The Reader Magazine
- Cover page, winter 2015
- Editor: Christopher Theodore
- Categories: local news, global news
- Frequency: quarterly
- Total circulation: 390,000 (2017)
- Founder: Christopher Theodore
- Founded: November 2000
- First issue: January 2001
- Company: Noble Media, Inc.
- Country: United States
- Based in: Redlands, California
- Language: English
- Website: www.reader.us

= The Reader Magazine =

The Reader Magazine is a free, printed, quarterly magazine based in Redlands, California, containing public interest journalism. It has a circulation of 390,000 by mail.

==History==
The Reader Magazine was founded by Christopher Theodore in November 2000 and was originally called The Redlands Community Coupon Book. The first issue appeared in January 2001. The first issue was a twelve-page coupon magazine with four-pages of community news mailed to 30,000 households. From 2002 to 2004, the publication was called The Redlands Reader during which time The Yucaipa Reader was launched, which increased the circulation to 60,000 households.

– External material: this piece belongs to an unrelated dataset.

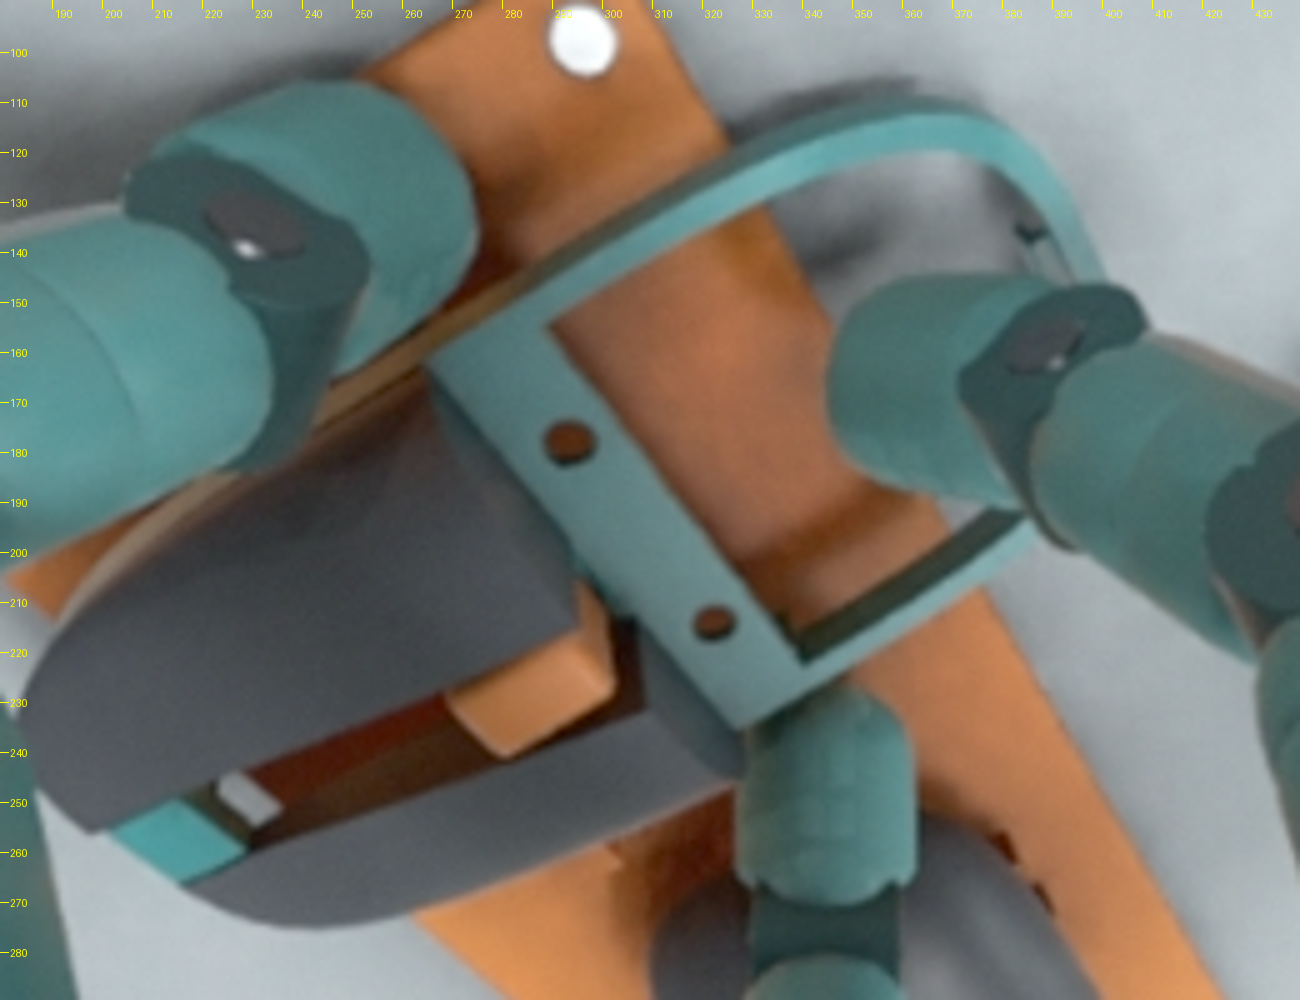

In 2005, the name of the publication was changed to The Reader Magazine and circulation doubled to 120,000 households by including the cities of: Banning, Beaumont, Colton, Grand Terrace, Loma Linda, Highland, and San Bernardino. As of 2015, the largest Reader Magazine of the four regional publications is 40-pages, half news content and half local advertising. The four Reader Magazines are mailed to a total of 390,000 persons in San Bernardino and Riverside counties.

In March 2018, Noble Media, which owns Reader, raised $200,000 in capital from the Valley Economic Development Center (VEDC), a non-profit community funder.

== Controversy ==
In 2011, The Reader Magazine was described in the Columbia Journalism Review as employing a business model based on plagiarism, when they identified a number of cases of suspected plagiarism in the publication. These accusations were denied by The Reader. The Reader undertook legal action against the Columbia Journalism Review and the article's author. The Columbia Journalism Review subsequently reported that The Reader appeared to have reformed.